For five years United Progressive Alliance (UPA-2) has followed a policy of aggressively hounding legitimate businesses through what senior counsel, Arvind P Datar, calls an "unpredictable, unfair and arbitrary tax system." This too is contributing to slow economic growth
At a time when India needs it the most, foreign direct investment (FDI) has almost dried up and portfolio investors, who have contributed the biggest chunk of our foreign exchange reserves, are staying put only because a pullout would mean booking crippling losses. But, this is a self-created situation.
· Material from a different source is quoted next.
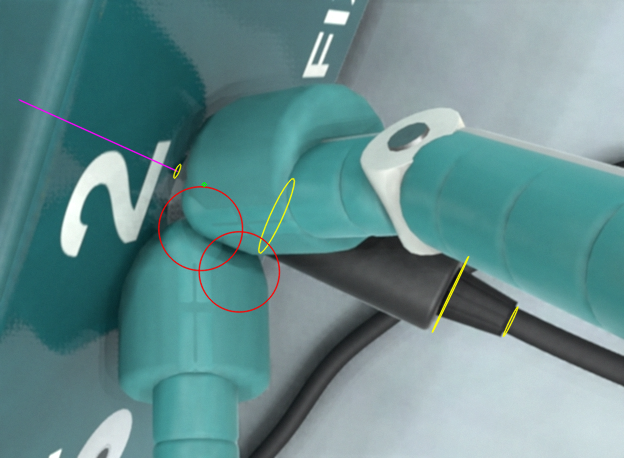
For instance, for nearly five years, the United Progressive Alliance (UPA-2) has followed a policy of aggressively hounding legitimate businesses through what senior counsel, Arvind P Datar, calls an “unpredictable, unfair and arbitrary tax system. And, since public discussion about the government’s actions is easily controlled and dictated by official leaks, it ensures that business houses are demonised as cheaters and tax-evaders. This is a time-honoured strategy of the Congress since independence, when it took a socialistic and an anti-business stance, bringing with it licences, shortages and mounting corruption.
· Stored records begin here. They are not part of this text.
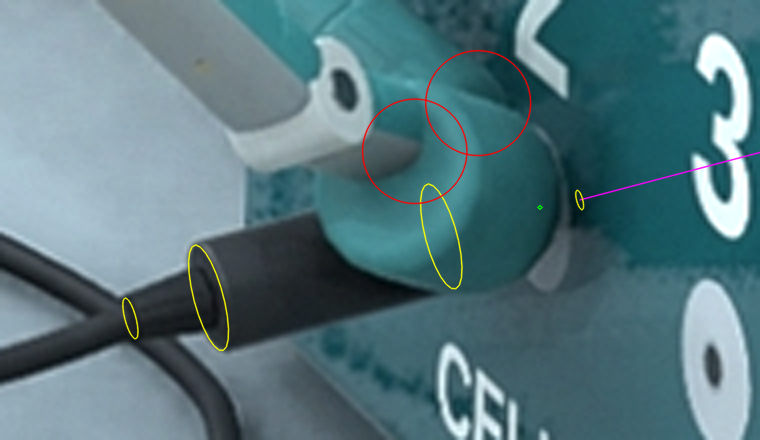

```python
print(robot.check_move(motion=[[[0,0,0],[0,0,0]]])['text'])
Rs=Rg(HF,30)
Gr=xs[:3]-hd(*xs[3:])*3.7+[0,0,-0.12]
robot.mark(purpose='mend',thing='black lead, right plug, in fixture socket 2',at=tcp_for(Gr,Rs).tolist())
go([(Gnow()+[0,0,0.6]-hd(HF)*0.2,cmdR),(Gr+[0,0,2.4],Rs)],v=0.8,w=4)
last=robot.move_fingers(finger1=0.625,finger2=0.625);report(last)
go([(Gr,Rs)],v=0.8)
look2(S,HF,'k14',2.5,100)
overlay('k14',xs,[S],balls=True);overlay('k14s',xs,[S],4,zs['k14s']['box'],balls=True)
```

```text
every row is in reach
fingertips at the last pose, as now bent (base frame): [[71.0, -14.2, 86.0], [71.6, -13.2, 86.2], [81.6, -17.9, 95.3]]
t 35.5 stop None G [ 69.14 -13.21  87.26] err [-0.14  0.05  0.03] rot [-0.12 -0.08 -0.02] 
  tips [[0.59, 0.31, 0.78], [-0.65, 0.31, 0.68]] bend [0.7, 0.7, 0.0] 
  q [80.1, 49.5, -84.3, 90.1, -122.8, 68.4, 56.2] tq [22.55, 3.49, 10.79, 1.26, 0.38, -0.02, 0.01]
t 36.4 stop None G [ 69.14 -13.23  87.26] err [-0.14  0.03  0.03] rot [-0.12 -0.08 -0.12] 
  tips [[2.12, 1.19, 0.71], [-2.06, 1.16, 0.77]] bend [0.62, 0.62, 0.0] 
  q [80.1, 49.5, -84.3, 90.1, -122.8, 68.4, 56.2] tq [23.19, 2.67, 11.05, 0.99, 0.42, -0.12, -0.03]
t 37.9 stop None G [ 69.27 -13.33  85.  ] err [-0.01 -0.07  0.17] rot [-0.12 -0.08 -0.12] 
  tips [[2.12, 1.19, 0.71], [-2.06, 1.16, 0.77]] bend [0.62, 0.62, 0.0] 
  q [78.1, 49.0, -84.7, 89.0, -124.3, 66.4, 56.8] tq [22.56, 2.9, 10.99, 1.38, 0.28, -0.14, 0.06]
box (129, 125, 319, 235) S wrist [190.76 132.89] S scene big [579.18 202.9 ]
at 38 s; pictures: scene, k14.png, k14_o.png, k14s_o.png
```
Today, each of the biggest corporate houses, including icons of good governance of the information technology (IT) sector, is fighting hundreds of slow, expensive and, often, unfair disputes raised by income-tax, excise, octroi, sales tax and customs in various jurisdictions across the country. Neither the government, nor courts/tribunals or lawyers is interested in bunching these cases to offer clarity and end harassment. It is far worse when it comes to environment and pollution related issues. Officials, backed by powerful politicians, brazenly tell the industry that a bribe is non-negotiable—whether you want to install adequate anti-pollution equipment or save money is your choice. This is a double whammy for those who want to play by the rules. Strangely, although we have powerful and well-funded NGOs in this sector, the corruption issue never makes media headlines. As Mr Datar writes, in The Economic Times, “would he (finance minister), as a CEO, invest in a country where the tax liabilities are as uncertain as they are excessive? Would he invest in a country where virtually every favourable decision of an independent judiciary is promptly overturned with retrospective effect? Would he invest in a country where the tax administration repeatedly attacks large multinationals and the organised industry but turns a Nelson’s eye to large-scale tax evasion by those who are either politically influential or who can ‘settle’ their cases?”
While large industry survives this harassment, small business are realising that there is no sense of achievement left in entrepreneurship. Doing business is India is dirty, taxing and self-defeating—and that is the worst that can happen to a country’s economy.